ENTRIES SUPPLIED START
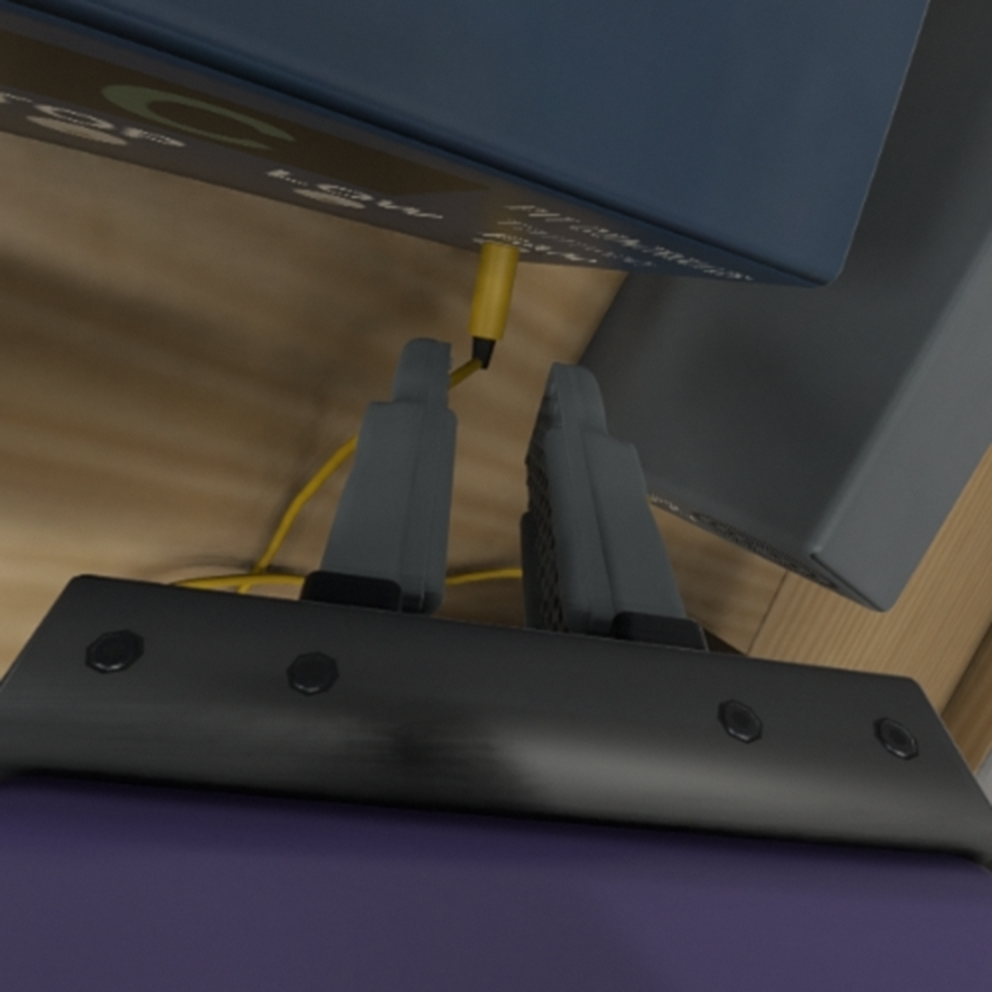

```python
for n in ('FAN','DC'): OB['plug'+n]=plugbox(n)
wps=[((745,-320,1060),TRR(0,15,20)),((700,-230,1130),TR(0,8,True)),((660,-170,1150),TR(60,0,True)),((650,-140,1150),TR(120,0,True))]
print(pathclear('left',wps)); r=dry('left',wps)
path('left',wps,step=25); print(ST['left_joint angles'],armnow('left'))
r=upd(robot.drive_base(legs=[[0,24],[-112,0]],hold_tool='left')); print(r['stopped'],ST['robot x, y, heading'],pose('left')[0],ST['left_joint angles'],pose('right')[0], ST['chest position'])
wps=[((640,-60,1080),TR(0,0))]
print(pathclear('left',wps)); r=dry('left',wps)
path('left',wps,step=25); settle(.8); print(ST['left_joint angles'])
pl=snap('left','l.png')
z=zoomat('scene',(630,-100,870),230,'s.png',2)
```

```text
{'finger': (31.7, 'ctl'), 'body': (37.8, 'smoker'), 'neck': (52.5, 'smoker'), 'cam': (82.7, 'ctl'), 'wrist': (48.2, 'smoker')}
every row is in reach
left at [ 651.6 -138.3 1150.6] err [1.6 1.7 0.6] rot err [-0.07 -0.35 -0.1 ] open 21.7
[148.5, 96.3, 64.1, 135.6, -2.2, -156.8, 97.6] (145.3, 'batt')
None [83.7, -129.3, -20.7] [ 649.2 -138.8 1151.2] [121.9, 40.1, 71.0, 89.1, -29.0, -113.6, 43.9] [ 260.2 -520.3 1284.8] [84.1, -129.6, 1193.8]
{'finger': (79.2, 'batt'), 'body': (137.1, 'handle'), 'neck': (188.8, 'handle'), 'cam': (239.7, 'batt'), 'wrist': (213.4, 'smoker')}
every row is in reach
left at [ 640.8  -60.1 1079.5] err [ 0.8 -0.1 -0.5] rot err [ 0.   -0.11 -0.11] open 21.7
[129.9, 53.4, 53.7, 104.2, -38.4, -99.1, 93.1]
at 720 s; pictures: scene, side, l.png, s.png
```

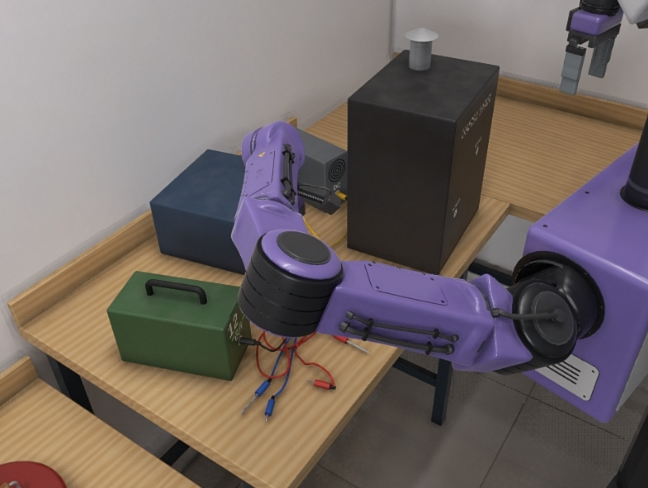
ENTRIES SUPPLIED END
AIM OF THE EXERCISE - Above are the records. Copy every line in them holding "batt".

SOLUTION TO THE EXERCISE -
[148.5, 96.3, 64.1, 135.6, -2.2, -156.8, 97.6] (145.3, 'batt')
{'finger': (79.2, 'batt'), 'body': (137.1, 'handle'), 'neck': (188.8, 'handle'), 'cam': (239.7, 'batt'), 'wrist': (213.4, 'smoker')}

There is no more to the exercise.